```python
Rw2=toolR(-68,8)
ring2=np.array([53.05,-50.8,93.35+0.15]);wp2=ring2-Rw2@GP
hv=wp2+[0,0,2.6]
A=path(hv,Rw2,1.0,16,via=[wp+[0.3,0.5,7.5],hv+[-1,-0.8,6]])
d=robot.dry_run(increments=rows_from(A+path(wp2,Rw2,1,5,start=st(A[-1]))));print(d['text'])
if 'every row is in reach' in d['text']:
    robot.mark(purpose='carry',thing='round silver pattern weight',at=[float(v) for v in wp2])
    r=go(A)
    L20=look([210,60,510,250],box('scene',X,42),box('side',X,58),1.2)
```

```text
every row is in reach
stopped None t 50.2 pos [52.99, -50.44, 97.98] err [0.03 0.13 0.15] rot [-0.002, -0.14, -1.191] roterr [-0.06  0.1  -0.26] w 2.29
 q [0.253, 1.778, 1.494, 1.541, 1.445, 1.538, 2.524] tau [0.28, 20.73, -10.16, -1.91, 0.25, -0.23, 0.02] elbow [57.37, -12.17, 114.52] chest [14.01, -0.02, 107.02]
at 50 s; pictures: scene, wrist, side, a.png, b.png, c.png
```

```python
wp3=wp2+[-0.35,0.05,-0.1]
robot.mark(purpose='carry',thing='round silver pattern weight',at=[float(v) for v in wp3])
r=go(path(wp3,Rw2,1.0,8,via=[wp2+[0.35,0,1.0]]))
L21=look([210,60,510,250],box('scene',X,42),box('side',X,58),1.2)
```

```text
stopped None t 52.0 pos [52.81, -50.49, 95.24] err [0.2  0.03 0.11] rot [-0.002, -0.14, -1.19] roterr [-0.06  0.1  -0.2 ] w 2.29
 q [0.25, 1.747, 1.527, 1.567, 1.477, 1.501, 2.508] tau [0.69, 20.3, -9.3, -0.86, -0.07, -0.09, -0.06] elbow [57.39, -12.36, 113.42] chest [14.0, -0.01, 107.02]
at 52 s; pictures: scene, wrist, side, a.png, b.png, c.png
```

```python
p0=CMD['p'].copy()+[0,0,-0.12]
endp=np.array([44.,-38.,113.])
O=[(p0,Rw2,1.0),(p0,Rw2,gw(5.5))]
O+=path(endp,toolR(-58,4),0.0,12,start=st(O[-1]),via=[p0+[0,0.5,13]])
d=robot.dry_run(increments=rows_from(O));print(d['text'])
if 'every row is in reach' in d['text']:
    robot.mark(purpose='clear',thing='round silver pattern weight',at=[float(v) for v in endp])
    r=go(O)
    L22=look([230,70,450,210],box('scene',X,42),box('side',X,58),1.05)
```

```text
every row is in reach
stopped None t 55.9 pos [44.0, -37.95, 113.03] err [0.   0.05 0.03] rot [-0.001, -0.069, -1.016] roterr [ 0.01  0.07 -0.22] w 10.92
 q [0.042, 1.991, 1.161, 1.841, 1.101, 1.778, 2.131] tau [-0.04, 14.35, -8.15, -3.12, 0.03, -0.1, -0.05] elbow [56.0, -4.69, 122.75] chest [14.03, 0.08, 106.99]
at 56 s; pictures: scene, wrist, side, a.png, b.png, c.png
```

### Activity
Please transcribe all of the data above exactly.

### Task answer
```python
Rw2=toolR(-68,8)
ring2=np.array([53.05,-50.8,93.35+0.15]);wp2=ring2-Rw2@GP
hv=wp2+[0,0,2.6]
A=path(hv,Rw2,1.0,16,via=[wp+[0.3,0.5,7.5],hv+[-1,-0.8,6]])
d=robot.dry_run(increments=rows_from(A+path(wp2,Rw2,1,5,start=st(A[-1]))));print(d['text'])
if 'every row is in reach' in d['text']:
    robot.mark(purpose='carry',thing='round silver pattern weight',at=[float(v) for v in wp2])
    r=go(A)
    L20=look([210,60,510,250],box('scene',X,42),box('side',X,58),1.2)
```

```text
every row is in reach
stopped None t 50.2 pos [52.99, -50.44, 97.98] err [0.03 0.13 0.15] rot [-0.002, -0.14, -1.191] roterr [-0.06  0.1  -0.26] w 2.29
 q [0.253, 1.778, 1.494, 1.541, 1.445, 1.538, 2.524] tau [0.28, 20.73, -10.16, -1.91, 0.25, -0.23, 0.02] elbow [57.37, -12.17, 114.52] chest [14.01, -0.02, 107.02]
at 50 s; pictures: scene, wrist, side, a.png, b.png, c.png
```

```python
wp3=wp2+[-0.35,0.05,-0.1]
robot.mark(purpose='carry',thing='round silver pattern weight',at=[float(v) for v in wp3])
r=go(path(wp3,Rw2,1.0,8,via=[wp2+[0.35,0,1.0]]))
L21=look([210,60,510,250],box('scene',X,42),box('side',X,58),1.2)
```

```text
stopped None t 52.0 pos [52.81, -50.49, 95.24] err [0.2  0.03 0.11] rot [-0.002, -0.14, -1.19] roterr [-0.06  0.1  -0.2 ] w 2.29
 q [0.25, 1.747, 1.527, 1.567, 1.477, 1.501, 2.508] tau [0.69, 20.3, -9.3, -0.86, -0.07, -0.09, -0.06] elbow [57.39, -12.36, 113.42] chest [14.0, -0.01, 107.02]
at 52 s; pictures: scene, wrist, side, a.png, b.png, c.png
```

```python
p0=CMD['p'].copy()+[0,0,-0.12]
endp=np.array([44.,-38.,113.])
O=[(p0,Rw2,1.0),(p0,Rw2,gw(5.5))]
O+=path(endp,toolR(-58,4),0.0,12,start=st(O[-1]),via=[p0+[0,0.5,13]])
d=robot.dry_run(increments=rows_from(O));print(d['text'])
if 'every row is in reach' in d['text']:
    robot.mark(purpose='clear',thing='round silver pattern weight',at=[float(v) for v in endp])
    r=go(O)
    L22=look([230,70,450,210],box('scene',X,42),box('side',X,58),1.05)
```

```text
every row is in reach
stopped None t 55.9 pos [44.0, -37.95, 113.03] err [0.   0.05 0.03] rot [-0.001, -0.069, -1.016] roterr [ 0.01  0.07 -0.22] w 10.92
 q [0.042, 1.991, 1.161, 1.841, 1.101, 1.778, 2.131] tau [-0.04, 14.35, -8.15, -3.12, 0.03, -0.1, -0.05] elbow [56.0, -4.69, 122.75] chest [14.03, 0.08, 106.99]
at 56 s; pictures: scene, wrist, side, a.png, b.png, c.png
```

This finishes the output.